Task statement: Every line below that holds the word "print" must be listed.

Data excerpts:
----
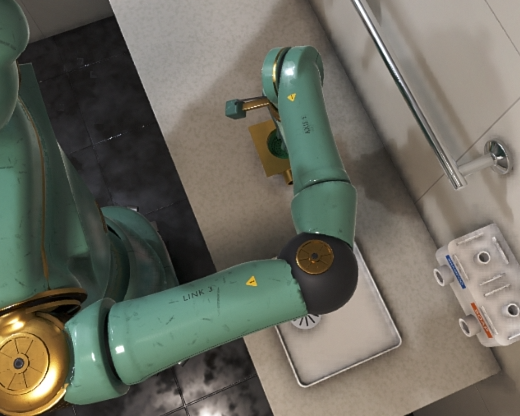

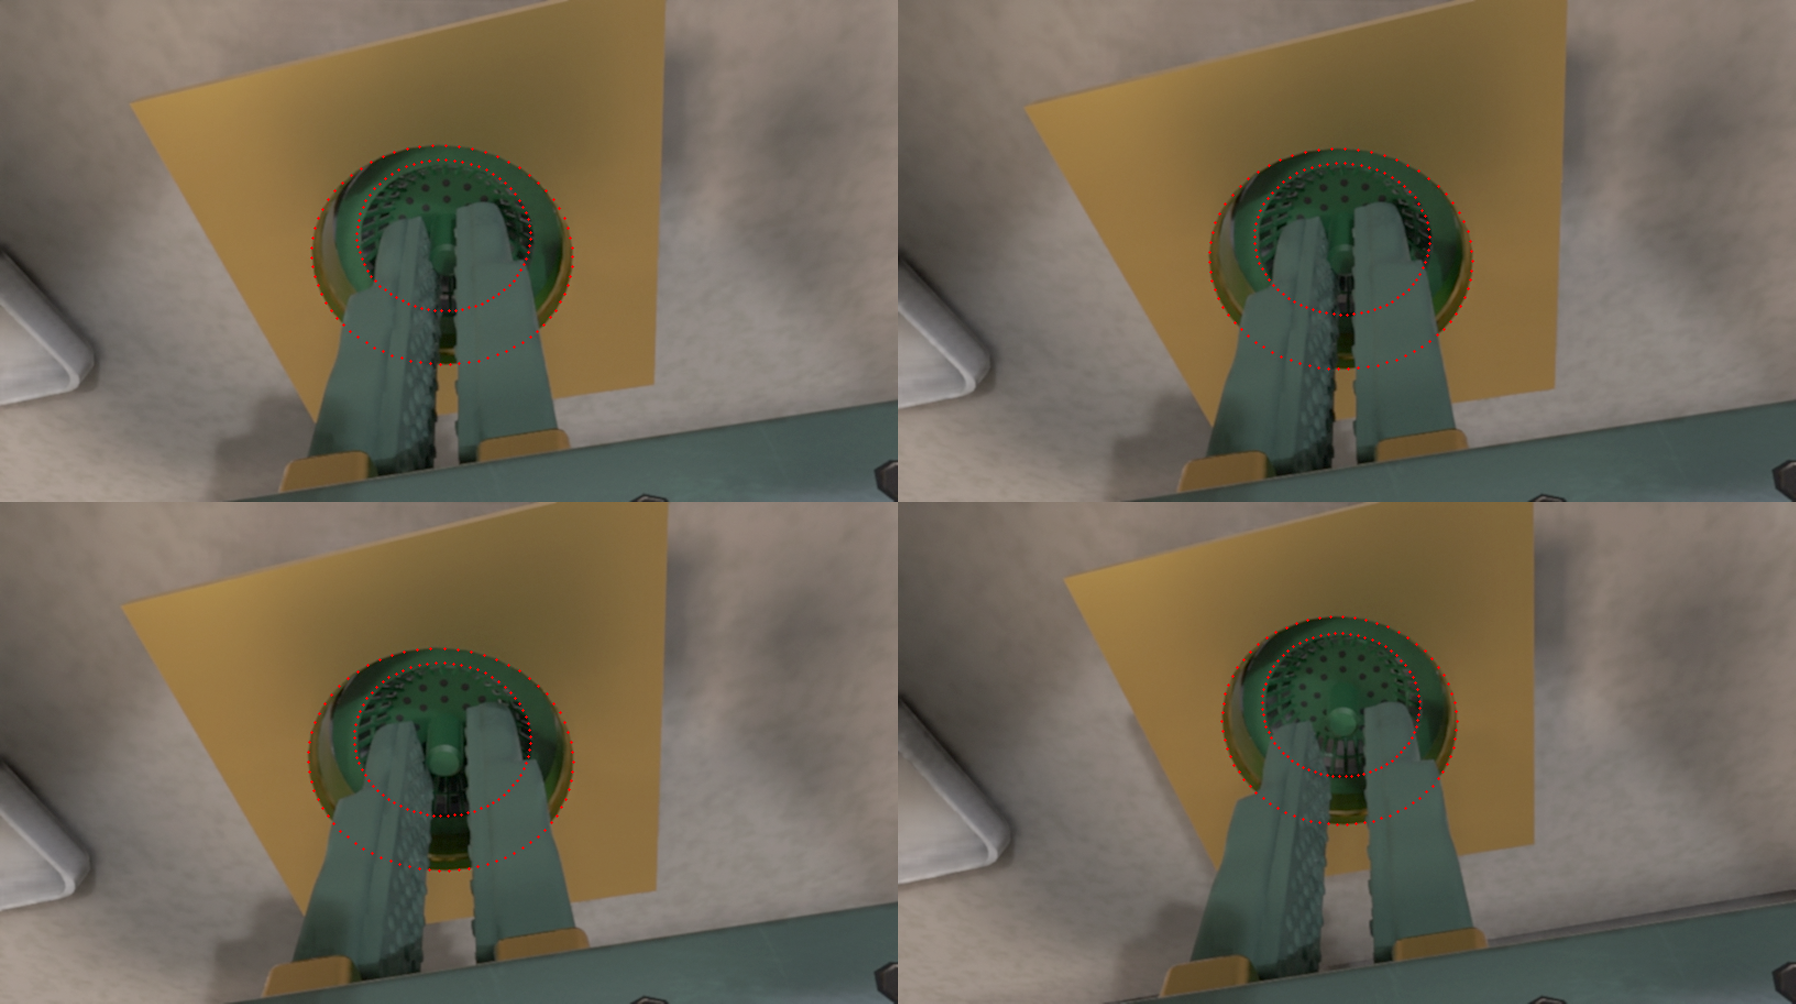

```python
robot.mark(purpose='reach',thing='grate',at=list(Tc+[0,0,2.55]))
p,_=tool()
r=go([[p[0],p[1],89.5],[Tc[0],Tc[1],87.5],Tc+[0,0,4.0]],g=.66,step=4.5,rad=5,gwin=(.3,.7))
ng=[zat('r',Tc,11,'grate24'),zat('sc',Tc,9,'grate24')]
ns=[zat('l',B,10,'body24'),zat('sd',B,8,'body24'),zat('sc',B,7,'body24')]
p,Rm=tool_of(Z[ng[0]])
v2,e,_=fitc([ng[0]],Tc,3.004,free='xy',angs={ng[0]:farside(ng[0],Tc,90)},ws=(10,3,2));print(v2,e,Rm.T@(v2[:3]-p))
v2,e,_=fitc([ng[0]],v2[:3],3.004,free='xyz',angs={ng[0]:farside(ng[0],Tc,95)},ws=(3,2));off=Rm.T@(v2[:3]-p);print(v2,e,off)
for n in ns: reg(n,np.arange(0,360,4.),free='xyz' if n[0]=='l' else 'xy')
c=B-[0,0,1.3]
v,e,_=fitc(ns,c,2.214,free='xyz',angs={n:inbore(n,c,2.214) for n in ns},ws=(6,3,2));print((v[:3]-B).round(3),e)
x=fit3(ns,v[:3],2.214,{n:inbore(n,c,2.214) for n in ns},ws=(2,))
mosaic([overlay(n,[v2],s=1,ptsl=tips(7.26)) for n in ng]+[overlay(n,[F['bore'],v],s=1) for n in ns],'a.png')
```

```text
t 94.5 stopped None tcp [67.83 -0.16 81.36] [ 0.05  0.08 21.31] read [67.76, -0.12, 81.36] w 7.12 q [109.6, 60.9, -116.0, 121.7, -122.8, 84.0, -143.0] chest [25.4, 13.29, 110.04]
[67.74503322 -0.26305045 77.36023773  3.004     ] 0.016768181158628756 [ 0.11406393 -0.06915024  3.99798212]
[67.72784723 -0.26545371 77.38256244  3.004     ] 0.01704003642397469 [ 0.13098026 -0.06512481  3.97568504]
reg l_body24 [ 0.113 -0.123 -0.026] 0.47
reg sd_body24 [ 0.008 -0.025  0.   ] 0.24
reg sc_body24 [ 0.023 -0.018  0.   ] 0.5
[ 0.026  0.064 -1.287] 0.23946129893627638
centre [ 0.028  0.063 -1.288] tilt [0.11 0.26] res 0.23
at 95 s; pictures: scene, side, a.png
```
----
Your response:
v2,e,_=fitc([ng[0]],Tc,3.004,free='xy',angs={ng[0]:farside(ng[0],Tc,90)},ws=(10,3,2));print(v2,e,Rm.T@(v2[:3]-p))
v2,e,_=fitc([ng[0]],v2[:3],3.004,free='xyz',angs={ng[0]:farside(ng[0],Tc,95)},ws=(3,2));off=Rm.T@(v2[:3]-p);print(v2,e,off)
v,e,_=fitc(ns,c,2.214,free='xyz',angs={n:inbore(n,c,2.214) for n in ns},ws=(6,3,2));print((v[:3]-B).round(3),e)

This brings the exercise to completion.